Tommy Roper
- Born: 6 July 1940 (age 86) Bradford, England
- Nationality: British (English)

Career history
- 1960, 1962: Bradford Panthers
- 1961: Middlesbrough Bears
- 1962–1965: Sheffield Tigers
- 1965: Long Eaton Archers
- 1965–1966, 1972: Halifax Dukes
- 1967–1971: Belle Vue Aces
- 1971: Oxford Cheetahs
- 1974: Hull Vikings

Team honours
- 1966, 1970: British League Champion
- 1966: British League Knockout Cup Winner
- 1966: Northern Cup Winner
- 1963, 1964: Provincial Northern League Champion

= Tommy Roper =

British speedway rider

Thomas Roper (born 6 July 1940) is a former motorcycle speedway rider from England. He earned four international caps for the England national speedway team.

== Speedway career ==
Roper rode in the top tier of British Speedway from 1965 to 1974, riding for various clubs.
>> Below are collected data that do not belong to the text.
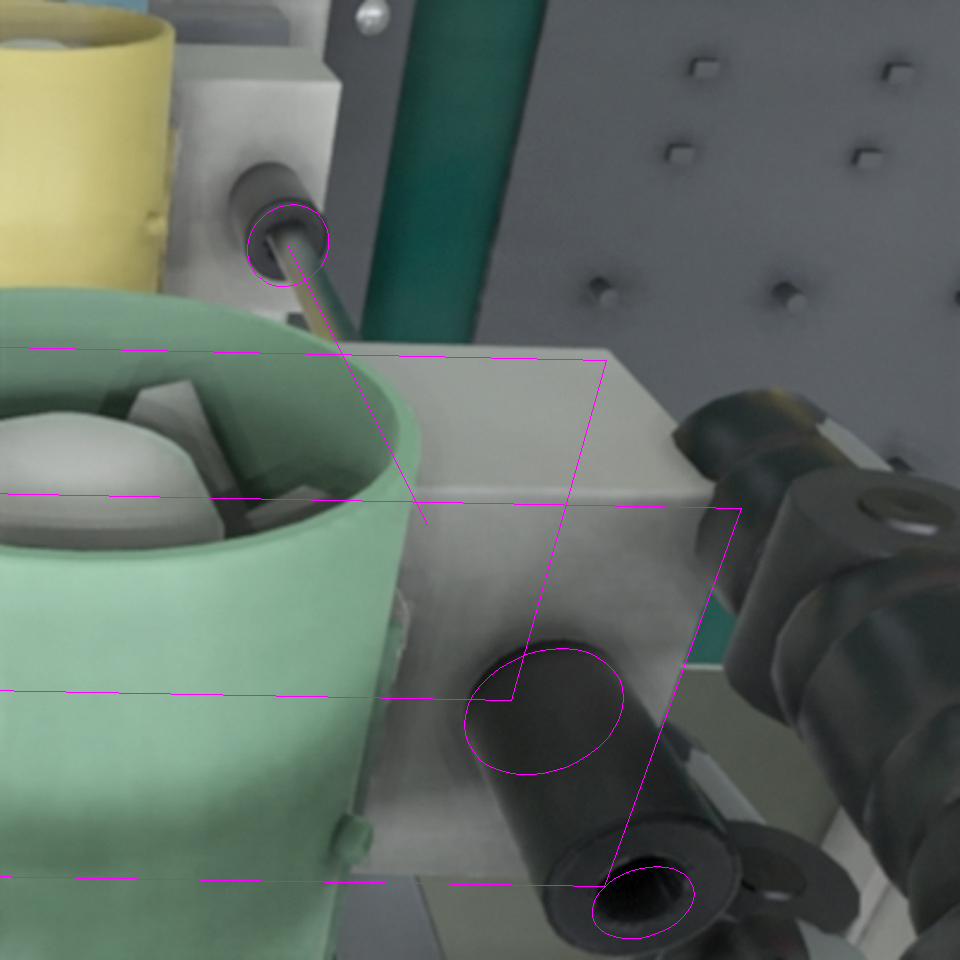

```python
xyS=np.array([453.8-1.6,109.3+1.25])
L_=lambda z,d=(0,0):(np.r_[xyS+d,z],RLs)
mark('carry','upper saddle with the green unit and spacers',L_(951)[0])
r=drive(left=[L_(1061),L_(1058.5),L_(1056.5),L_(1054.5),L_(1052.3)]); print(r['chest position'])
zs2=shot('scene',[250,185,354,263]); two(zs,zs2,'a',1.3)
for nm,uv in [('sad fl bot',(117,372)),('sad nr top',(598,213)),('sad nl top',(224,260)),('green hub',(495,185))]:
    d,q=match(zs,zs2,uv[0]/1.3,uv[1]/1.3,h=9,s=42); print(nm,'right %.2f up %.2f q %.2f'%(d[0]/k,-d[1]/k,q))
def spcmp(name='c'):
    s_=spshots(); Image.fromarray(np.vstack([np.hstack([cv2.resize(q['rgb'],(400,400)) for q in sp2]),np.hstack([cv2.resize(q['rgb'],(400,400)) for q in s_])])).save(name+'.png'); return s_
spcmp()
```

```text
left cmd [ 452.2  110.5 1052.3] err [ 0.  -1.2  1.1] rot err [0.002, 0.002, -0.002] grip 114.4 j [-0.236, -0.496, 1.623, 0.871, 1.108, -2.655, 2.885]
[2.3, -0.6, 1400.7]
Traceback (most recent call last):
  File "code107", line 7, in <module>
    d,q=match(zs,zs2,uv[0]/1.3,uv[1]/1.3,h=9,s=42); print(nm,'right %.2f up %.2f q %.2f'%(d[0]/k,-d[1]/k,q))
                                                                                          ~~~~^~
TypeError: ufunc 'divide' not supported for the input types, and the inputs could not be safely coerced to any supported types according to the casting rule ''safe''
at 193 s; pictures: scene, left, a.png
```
Roper switched from Middlesbrough Bears to Sheffield Tigers in 1962 and would spend four seasons with the South Yorkshire club.

Roper left Sheffield to join Halifax Dukes in 1965 and was an integral part of the Halifax Dukes team that won the double during the 1966 British League season, scoring a season average of 7.54. In 1967, he moved to Belle Vue Aces and was a member of the 1970 title winning team.